Your last paragraph is totally true, Tom, but voting for a third party candidate gives you a sense of honor and defiance. You are also wasting a vote and a vote in the next election is a precious thing. Please reconsider and choose the lesser of your 2 evils.
Your last paragraph is totally true, Tom, but voting for a third party candidate gives you a sense of honor and defiance. You are also wasting a vote and a vote in the next election is a precious thing. Please reconsider and choose the lesser of your 2 evils.
No, voting for a candidate that most aligns with the policy agenda that
I think would be best for the country is an expression of democracy. I don’t give a damn about honor or defiance; your Dr. Phil armchair analysis is laughable.
Get off of your sanctimonious high horse about wasting a vote. It’s a repulsive, anti-democracy mindset, especially coming from one purporting to having a desire to ‘save’ democracy.
No, sorry. Sanctimonious high horse people don’t accuse others of wasting their vote, so that can’t be me. Happy New Year to you as well. It’s going to be an interesting year, that’s a given.
Tom, respectfully, you are bright enough to know that it is possible to waste a vote and in fact, to do more damage than good. Frankly, it's a simple process involving the lesser of two evils. Throwing away a vote could get you the worst, such as in 2000 when Ralph Nader's candidacy cost Al Gore the win in Florida, giving the presidency to Bush. Look at the disaster that followed: Iraq and the near depression that resulted.
No. No. A thousand times no. What cost the Dems were…. wait for it, registered Democratic voters who voted for Bush, in a vote total that dwarfed Nader’s numbers.
If Gore wins Tennessee, his home state, he wins the election. If he doesn’t put Clinton in the closet because of Monica, he probably wins. If he doesn’t pick a Republican as a running mate, he probably wins. If his assembled team in Florida contesting the election result cared about winning the messaging war as much as the GOP suits/thugs did, he probably wins. And if he spoke truths about the illegitimacy of the SCOTUS decision post-Bush inauguration, he probably kills Dubya’s second term, though Kerry’s clueless response to being Swift Boated might still have carried the day to another Dem loss they had no business losing.
One more time; lesser evil voting by Democrats is what brought us Trump. Dems need to start thinking long term, instead of focusing narrowly on the next election cycle. The ratchet effect is real, and has shifted the political landscape/Overton Window to the right since Reagan, election by election, regardless of whether Democrats happen to win, or hold Congress.

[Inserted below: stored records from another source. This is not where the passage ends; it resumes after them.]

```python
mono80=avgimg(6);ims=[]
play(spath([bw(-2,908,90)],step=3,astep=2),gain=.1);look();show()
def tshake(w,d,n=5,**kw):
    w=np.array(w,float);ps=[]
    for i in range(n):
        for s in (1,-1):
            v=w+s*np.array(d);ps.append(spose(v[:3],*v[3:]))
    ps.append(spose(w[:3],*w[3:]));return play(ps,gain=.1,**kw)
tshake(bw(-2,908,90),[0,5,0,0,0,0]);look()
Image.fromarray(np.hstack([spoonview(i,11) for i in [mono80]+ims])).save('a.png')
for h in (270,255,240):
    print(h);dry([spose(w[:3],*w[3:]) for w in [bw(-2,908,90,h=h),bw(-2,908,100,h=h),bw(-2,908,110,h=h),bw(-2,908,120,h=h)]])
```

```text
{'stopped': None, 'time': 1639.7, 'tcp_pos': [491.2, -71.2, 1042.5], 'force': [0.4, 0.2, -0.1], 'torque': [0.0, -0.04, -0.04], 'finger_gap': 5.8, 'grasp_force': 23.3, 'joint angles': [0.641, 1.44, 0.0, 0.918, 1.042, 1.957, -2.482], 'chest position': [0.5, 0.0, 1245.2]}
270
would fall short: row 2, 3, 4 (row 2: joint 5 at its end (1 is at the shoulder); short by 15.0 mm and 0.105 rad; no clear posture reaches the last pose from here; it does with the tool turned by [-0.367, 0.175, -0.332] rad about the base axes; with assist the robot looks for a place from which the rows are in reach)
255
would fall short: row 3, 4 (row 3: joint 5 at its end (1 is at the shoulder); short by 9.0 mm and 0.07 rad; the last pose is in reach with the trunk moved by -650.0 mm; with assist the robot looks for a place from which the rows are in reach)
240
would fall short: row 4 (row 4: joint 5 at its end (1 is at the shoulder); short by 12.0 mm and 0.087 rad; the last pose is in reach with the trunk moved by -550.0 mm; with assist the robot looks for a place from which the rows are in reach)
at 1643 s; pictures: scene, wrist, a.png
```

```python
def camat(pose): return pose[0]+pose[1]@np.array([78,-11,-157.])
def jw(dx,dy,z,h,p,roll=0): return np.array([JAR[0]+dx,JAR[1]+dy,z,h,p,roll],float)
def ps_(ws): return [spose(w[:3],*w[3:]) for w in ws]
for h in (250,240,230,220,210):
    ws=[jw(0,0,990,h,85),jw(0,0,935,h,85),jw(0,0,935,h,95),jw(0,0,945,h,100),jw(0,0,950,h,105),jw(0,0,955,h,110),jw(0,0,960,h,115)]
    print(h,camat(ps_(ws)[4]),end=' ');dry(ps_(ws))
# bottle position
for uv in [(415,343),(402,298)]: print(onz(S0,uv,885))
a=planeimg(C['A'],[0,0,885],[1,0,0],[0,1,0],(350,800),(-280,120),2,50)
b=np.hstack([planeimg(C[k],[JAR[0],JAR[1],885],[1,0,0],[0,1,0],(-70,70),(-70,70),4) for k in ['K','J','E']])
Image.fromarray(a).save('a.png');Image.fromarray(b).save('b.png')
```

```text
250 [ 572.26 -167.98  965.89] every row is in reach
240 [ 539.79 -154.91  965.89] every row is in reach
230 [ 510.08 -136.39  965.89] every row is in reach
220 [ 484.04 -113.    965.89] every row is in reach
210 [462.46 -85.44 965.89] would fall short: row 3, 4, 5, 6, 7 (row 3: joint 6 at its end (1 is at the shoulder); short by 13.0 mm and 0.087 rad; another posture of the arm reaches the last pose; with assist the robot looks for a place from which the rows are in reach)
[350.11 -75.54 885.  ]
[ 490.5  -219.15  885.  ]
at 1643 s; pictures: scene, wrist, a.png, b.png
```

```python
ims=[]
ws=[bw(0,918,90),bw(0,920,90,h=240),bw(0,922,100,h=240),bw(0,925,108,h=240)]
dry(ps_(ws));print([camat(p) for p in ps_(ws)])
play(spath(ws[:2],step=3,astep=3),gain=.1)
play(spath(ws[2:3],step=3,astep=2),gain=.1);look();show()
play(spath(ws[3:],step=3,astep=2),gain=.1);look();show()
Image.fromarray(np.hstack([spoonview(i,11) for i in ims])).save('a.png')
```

Respectfully, every vote cast for a Democratic candidate for President since Mondale has been a wasted vote, because every Democratic candidate who has won has betrayed FDR’s vision of a Party aligned with a working class base, and made it more likely to alienate voters who used to identify as Democrats, by caring more about donors than working people. And as long as we’re talking wasted votes, anyone who didn’t vote for Sanders in the Dem primaries in ‘16-20 wasted their vote, because they voted for incremental pragmatism in the face of economic and climate catastrophe, either out of fear or cowardice.
Tom, without a doubt, one must choose one's fights carefully, just as one must cast one's votes wisely. The obvious normally only comes into focus until after the fact.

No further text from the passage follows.